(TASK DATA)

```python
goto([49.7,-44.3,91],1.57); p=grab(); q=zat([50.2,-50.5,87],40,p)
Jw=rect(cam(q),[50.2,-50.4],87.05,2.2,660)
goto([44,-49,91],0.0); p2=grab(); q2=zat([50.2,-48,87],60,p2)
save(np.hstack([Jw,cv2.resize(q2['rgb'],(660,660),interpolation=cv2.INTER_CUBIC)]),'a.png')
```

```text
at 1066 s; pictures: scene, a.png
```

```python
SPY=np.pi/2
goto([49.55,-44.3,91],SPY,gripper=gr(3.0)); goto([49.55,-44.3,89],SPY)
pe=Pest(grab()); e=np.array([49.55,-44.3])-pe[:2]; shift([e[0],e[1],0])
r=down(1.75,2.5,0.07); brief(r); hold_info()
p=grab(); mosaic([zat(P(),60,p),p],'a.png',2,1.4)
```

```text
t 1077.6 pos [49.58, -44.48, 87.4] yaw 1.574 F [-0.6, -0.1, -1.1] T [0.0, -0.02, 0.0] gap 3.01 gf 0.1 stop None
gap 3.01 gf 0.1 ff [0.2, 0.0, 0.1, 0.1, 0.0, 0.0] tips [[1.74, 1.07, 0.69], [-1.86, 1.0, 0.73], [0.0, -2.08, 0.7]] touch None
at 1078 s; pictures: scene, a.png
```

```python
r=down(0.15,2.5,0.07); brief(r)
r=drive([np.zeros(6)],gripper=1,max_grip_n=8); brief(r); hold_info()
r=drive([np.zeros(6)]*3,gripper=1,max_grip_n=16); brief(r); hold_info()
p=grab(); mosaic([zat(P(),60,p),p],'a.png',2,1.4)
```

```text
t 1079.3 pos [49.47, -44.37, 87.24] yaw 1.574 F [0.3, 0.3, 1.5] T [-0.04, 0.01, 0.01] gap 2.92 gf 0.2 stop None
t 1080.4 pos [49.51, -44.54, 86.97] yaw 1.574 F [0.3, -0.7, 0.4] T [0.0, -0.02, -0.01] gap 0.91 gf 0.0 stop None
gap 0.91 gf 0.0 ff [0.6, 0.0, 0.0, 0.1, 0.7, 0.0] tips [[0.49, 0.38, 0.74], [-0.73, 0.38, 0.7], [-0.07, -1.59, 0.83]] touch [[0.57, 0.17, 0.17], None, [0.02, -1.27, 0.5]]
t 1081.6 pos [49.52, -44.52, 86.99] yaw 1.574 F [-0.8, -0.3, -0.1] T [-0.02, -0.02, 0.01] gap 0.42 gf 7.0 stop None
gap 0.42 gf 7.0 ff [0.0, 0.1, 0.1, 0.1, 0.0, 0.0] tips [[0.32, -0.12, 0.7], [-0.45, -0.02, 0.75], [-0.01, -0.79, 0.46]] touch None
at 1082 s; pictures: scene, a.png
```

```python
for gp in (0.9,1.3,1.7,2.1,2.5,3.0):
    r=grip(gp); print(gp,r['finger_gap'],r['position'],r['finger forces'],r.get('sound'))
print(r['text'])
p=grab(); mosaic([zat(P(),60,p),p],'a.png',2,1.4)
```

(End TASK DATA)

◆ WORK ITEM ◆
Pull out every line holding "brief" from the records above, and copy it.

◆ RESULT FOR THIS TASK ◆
r=down(1.75,2.5,0.07); brief(r); hold_info()
r=down(0.15,2.5,0.07); brief(r)
r=drive([np.zeros(6)],gripper=1,max_grip_n=8); brief(r); hold_info()
r=drive([np.zeros(6)]*3,gripper=1,max_grip_n=16); brief(r); hold_info()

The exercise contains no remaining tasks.